So far as I can surmise a Zoom FFT depends on how efficient you can make anti-alias filtering. That is where I know longer have a strong grip on the fundamentals. I can say that phase is not so important to us, which makes FIR available. However, whether FIR or IIR makes more sense in this context, I do not know. Additionally, within the classes of filtering, is there any performance difference time wise of say Butterworth vs. Chebyshev? Also, what role would normal vs. cascading (default in the non-advanced versions) play here?
If you have any hints about this type of stuff before I spent a chunk of time setting up benchmarks, it would be greatly appreciated, even if you have some good references that I can check out on my own.
First a few clarifying questions: Are you interested in true zooming (so between 200 and 400 kHz) or are you looking for decimation for two different bands, resp. DC-200 kHz and DC-400 kHz?
I am asking because I am not sure what you mean with No. of Bands = 2
In general if you are only interested in frequencies up to 400 kHz your sample rate of 20 MS/s is pretty high and I would think a simple decimation could improve your performances. Whether you should use an FIR or IIR filter depends on your requirements. You mention that the phase response is not critical so I would go for IIR that require significantly fewer operations than FIR. A simple Butterworth or even an Elliptic filter should work. Which order to use depends on your passband ripple and stopband attenuation requirements. Let's take a few numerical examples.
Decimating from 20 MS/s to 1 MS/s (20 times)
This requires a very sharp filter if your cut-off frequency is 400 kHz. I would go for Elliptic in this case and select design parameters like
passband frequency: 400 kHz
stopband frequency: 600 kHz
passband ripple: 1 dB or less
stopband attenuation: 80 dB or more
Decimating from 20 MS/s to 2.5 MS/s (8 times)
A - An elliptic filter with a much lower order can be considered. Same specifications as before except for the stopband frequency that is now 2.5 - 0.4 = 2.1 MHz
B - A Butterworth lowpass filter with cut-off at 400 kHz will attenuate approx 14.4 dB per 'order' at 2.1 MHz (20 * log (2.1 / 0.4)). A sixth order filter will therefore give you approx. 86 dB attenuation. The 3 dB attenuation at 400 kHz also needs to be considered.
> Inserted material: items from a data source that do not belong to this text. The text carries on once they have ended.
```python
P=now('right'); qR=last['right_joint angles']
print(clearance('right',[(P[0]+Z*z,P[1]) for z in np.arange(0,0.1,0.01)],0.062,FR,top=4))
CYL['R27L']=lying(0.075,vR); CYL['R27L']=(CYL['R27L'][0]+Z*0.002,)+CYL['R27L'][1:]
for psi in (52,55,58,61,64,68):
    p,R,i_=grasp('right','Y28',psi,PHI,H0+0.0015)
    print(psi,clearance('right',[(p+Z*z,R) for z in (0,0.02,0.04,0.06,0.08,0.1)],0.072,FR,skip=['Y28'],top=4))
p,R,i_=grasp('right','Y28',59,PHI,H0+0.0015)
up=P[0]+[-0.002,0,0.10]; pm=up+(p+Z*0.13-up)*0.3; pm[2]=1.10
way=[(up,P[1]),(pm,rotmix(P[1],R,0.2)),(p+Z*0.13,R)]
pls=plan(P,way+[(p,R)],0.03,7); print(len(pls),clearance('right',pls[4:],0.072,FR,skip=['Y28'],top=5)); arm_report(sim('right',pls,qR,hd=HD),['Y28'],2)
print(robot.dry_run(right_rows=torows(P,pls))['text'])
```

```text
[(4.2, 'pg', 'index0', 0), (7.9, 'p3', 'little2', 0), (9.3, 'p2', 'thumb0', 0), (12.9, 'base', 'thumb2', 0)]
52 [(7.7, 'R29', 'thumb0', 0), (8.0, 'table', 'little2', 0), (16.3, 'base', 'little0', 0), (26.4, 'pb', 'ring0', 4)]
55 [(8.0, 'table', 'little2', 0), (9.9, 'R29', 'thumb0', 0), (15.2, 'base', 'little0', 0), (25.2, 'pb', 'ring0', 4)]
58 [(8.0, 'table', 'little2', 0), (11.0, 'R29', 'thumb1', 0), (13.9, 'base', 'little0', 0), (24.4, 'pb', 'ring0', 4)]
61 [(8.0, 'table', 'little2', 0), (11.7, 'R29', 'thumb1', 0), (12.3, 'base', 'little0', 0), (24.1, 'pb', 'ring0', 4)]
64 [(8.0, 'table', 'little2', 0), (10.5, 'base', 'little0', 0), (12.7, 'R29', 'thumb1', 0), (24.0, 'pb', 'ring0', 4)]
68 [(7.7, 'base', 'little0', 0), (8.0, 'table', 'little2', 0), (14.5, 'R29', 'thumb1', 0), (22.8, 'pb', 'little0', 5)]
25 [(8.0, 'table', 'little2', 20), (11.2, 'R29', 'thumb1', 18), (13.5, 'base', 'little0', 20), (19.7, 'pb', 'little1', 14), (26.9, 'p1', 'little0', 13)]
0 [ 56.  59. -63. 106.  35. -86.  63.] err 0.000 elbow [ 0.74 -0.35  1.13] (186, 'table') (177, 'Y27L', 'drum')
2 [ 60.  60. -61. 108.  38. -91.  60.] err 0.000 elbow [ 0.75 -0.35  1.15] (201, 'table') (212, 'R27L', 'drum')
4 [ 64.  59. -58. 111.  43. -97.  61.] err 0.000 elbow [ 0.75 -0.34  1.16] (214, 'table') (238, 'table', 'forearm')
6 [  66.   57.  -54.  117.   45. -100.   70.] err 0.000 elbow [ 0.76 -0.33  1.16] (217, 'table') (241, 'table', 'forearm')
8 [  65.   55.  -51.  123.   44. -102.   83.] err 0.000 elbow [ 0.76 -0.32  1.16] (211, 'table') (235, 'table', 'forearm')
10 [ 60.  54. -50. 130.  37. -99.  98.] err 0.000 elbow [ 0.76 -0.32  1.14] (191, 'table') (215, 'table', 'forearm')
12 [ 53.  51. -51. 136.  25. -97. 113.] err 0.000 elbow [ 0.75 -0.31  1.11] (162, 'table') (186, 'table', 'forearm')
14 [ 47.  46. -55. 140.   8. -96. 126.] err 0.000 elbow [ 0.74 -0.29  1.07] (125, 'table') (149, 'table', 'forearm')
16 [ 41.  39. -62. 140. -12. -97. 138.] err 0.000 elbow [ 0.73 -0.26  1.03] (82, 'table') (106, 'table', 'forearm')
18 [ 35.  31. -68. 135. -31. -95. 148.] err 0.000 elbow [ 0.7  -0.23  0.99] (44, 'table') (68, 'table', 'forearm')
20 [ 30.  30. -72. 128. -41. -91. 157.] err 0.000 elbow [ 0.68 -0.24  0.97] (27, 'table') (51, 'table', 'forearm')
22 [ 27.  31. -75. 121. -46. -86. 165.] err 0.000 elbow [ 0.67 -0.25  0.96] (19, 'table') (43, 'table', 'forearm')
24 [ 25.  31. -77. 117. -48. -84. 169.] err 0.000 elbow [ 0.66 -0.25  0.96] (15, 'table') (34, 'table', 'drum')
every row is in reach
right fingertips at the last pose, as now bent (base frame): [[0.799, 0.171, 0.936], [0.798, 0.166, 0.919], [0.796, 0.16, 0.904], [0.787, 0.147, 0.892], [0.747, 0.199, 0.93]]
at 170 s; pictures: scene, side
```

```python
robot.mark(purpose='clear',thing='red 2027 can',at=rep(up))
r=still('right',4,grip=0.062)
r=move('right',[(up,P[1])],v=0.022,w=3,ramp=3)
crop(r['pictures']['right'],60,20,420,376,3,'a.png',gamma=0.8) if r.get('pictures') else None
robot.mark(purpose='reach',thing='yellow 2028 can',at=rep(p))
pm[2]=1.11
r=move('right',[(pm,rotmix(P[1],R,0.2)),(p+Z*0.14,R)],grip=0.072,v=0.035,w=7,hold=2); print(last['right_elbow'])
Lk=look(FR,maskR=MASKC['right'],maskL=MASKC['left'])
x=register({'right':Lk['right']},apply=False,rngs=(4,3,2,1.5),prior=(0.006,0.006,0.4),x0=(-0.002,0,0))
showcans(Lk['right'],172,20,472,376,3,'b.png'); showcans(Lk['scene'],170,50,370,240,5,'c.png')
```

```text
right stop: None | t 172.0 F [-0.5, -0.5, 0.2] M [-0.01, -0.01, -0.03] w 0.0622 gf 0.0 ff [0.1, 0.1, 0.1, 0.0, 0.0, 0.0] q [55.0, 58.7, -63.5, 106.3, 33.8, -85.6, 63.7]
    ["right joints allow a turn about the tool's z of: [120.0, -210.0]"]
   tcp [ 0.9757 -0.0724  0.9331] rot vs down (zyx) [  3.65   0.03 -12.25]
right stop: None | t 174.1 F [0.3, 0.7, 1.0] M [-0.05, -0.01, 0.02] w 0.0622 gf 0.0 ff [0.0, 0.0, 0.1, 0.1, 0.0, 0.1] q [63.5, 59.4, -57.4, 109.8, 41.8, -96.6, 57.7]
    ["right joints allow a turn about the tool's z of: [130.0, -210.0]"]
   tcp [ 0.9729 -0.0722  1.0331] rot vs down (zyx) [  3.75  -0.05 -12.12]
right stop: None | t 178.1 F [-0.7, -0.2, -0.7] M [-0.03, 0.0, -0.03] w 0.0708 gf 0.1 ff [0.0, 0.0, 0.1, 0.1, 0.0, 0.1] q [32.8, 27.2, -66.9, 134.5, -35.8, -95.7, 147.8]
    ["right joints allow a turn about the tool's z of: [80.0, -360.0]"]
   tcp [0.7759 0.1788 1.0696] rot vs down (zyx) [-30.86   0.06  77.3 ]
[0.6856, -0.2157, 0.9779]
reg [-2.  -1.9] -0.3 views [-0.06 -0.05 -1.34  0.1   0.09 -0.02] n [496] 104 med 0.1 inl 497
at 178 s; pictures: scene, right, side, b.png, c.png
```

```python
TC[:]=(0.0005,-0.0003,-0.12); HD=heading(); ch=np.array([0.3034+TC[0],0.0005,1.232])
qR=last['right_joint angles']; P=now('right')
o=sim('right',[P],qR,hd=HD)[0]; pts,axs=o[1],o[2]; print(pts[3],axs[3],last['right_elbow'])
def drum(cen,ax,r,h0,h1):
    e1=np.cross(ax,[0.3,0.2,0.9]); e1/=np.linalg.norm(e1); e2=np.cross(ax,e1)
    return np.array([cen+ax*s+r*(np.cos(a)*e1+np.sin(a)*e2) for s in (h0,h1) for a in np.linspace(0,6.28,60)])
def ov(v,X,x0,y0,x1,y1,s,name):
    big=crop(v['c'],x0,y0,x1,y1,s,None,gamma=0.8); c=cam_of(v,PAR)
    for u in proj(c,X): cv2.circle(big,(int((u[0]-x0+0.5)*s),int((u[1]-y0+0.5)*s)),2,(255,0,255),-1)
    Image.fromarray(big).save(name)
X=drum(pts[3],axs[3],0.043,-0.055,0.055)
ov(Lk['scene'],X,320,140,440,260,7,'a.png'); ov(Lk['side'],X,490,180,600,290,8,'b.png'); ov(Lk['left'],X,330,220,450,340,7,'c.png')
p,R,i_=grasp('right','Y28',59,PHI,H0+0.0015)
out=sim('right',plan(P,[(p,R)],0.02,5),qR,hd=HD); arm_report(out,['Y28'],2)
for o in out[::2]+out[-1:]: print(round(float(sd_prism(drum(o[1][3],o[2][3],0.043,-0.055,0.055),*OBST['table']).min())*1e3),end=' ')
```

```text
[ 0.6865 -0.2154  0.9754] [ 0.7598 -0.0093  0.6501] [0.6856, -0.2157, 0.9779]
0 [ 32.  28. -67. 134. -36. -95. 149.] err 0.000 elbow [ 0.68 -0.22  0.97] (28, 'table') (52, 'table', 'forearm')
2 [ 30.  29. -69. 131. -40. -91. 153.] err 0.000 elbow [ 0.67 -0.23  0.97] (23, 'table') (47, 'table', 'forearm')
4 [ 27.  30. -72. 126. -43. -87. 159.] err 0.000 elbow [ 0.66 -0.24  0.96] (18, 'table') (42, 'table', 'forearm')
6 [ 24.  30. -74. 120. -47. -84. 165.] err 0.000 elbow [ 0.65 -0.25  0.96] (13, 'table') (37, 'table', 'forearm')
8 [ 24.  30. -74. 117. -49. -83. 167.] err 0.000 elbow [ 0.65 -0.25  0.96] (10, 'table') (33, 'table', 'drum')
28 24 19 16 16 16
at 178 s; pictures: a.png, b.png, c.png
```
Once you've decimated your signal you can calculate the FFT directly. I don't think further zooming to remove the DC-200 kHz band is worth it.
A few words about FIR and cascading.
All this is guessing but I hope it helps...
Sorry I wasn't clear enough. I meant that we are interested in a zoom on two different bands, each of width 200-400 kHz. So for example, we may be interested in the information within 400--800 kHz as well as 1800--2200 kHz from the same measurement. At present we only investigate up to max 3MHz, but that is an imposed limitation of the photodiode (with integrated filter) we use to capture our signal; we hope to go to gain access to higher frequencies in the future with a different photodiode setup.
Ah... actually you were pretty clear, I just misread your specifications .
It may be tight so unfortunately I think you'll have to benchmark the different options in order to optimize your performances. Again the best trade-off may depend on your filtering requirements (passband and stopband specifications)